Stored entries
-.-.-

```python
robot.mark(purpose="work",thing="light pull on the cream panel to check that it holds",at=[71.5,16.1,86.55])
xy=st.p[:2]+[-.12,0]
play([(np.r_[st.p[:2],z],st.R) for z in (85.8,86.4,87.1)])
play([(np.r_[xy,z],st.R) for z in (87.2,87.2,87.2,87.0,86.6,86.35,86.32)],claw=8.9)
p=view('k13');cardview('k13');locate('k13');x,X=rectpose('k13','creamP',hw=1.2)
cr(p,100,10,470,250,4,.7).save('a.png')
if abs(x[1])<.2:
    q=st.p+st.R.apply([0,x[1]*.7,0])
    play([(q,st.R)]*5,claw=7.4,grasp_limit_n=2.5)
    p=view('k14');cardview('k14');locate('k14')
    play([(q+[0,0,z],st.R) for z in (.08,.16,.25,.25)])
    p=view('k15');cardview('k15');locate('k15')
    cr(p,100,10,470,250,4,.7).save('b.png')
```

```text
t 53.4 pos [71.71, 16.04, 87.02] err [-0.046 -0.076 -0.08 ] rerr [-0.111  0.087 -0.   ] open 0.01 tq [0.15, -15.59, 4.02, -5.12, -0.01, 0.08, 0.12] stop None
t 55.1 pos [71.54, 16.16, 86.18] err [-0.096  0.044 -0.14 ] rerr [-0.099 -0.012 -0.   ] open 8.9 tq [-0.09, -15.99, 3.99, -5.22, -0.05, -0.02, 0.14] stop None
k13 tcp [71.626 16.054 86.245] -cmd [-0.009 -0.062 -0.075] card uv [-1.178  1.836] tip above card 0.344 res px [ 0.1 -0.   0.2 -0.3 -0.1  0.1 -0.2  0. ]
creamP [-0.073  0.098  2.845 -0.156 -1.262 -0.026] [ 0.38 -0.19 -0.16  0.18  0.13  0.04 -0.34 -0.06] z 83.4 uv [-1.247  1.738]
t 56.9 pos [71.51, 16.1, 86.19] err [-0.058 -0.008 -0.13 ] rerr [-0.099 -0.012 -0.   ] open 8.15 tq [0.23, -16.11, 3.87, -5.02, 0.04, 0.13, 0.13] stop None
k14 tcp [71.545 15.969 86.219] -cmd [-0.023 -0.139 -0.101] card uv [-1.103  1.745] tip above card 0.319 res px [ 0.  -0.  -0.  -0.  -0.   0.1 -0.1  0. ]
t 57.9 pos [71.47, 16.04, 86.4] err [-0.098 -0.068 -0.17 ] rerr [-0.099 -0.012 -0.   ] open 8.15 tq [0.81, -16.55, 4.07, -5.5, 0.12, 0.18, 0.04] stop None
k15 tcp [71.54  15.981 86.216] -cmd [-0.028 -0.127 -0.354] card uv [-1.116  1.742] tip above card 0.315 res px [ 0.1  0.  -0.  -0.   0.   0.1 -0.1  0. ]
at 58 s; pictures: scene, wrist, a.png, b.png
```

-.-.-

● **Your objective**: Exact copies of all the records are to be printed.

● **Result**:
```python
robot.mark(purpose="work",thing="light pull on the cream panel to check that it holds",at=[71.5,16.1,86.55])
xy=st.p[:2]+[-.12,0]
play([(np.r_[st.p[:2],z],st.R) for z in (85.8,86.4,87.1)])
play([(np.r_[xy,z],st.R) for z in (87.2,87.2,87.2,87.0,86.6,86.35,86.32)],claw=8.9)
p=view('k13');cardview('k13');locate('k13');x,X=rectpose('k13','creamP',hw=1.2)
cr(p,100,10,470,250,4,.7).save('a.png')
if abs(x[1])<.2:
    q=st.p+st.R.apply([0,x[1]*.7,0])
    play([(q,st.R)]*5,claw=7.4,grasp_limit_n=2.5)
    p=view('k14');cardview('k14');locate('k14')
    play([(q+[0,0,z],st.R) for z in (.08,.16,.25,.25)])
    p=view('k15');cardview('k15');locate('k15')
    cr(p,100,10,470,250,4,.7).save('b.png')
```

```text
t 53.4 pos [71.71, 16.04, 87.02] err [-0.046 -0.076 -0.08 ] rerr [-0.111  0.087 -0.   ] open 0.01 tq [0.15, -15.59, 4.02, -5.12, -0.01, 0.08, 0.12] stop None
t 55.1 pos [71.54, 16.16, 86.18] err [-0.096  0.044 -0.14 ] rerr [-0.099 -0.012 -0.   ] open 8.9 tq [-0.09, -15.99, 3.99, -5.22, -0.05, -0.02, 0.14] stop None
k13 tcp [71.626 16.054 86.245] -cmd [-0.009 -0.062 -0.075] card uv [-1.178  1.836] tip above card 0.344 res px [ 0.1 -0.   0.2 -0.3 -0.1  0.1 -0.2  0. ]
creamP [-0.073  0.098  2.845 -0.156 -1.262 -0.026] [ 0.38 -0.19 -0.16  0.18  0.13  0.04 -0.34 -0.06] z 83.4 uv [-1.247  1.738]
t 56.9 pos [71.51, 16.1, 86.19] err [-0.058 -0.008 -0.13 ] rerr [-0.099 -0.012 -0.   ] open 8.15 tq [0.23, -16.11, 3.87, -5.02, 0.04, 0.13, 0.13] stop None
k14 tcp [71.545 15.969 86.219] -cmd [-0.023 -0.139 -0.101] card uv [-1.103  1.745] tip above card 0.319 res px [ 0.  -0.  -0.  -0.  -0.   0.1 -0.1  0. ]
t 57.9 pos [71.47, 16.04, 86.4] err [-0.098 -0.068 -0.17 ] rerr [-0.099 -0.012 -0.   ] open 8.15 tq [0.81, -16.55, 4.07, -5.5, 0.12, 0.18, 0.04] stop None
k15 tcp [71.54  15.981 86.216] -cmd [-0.028 -0.127 -0.354] card uv [-1.116  1.742] tip above card 0.315 res px [ 0.1  0.  -0.  -0.   0.   0.1 -0.1  0. ]
at 58 s; pictures: scene, wrist, a.png, b.png
```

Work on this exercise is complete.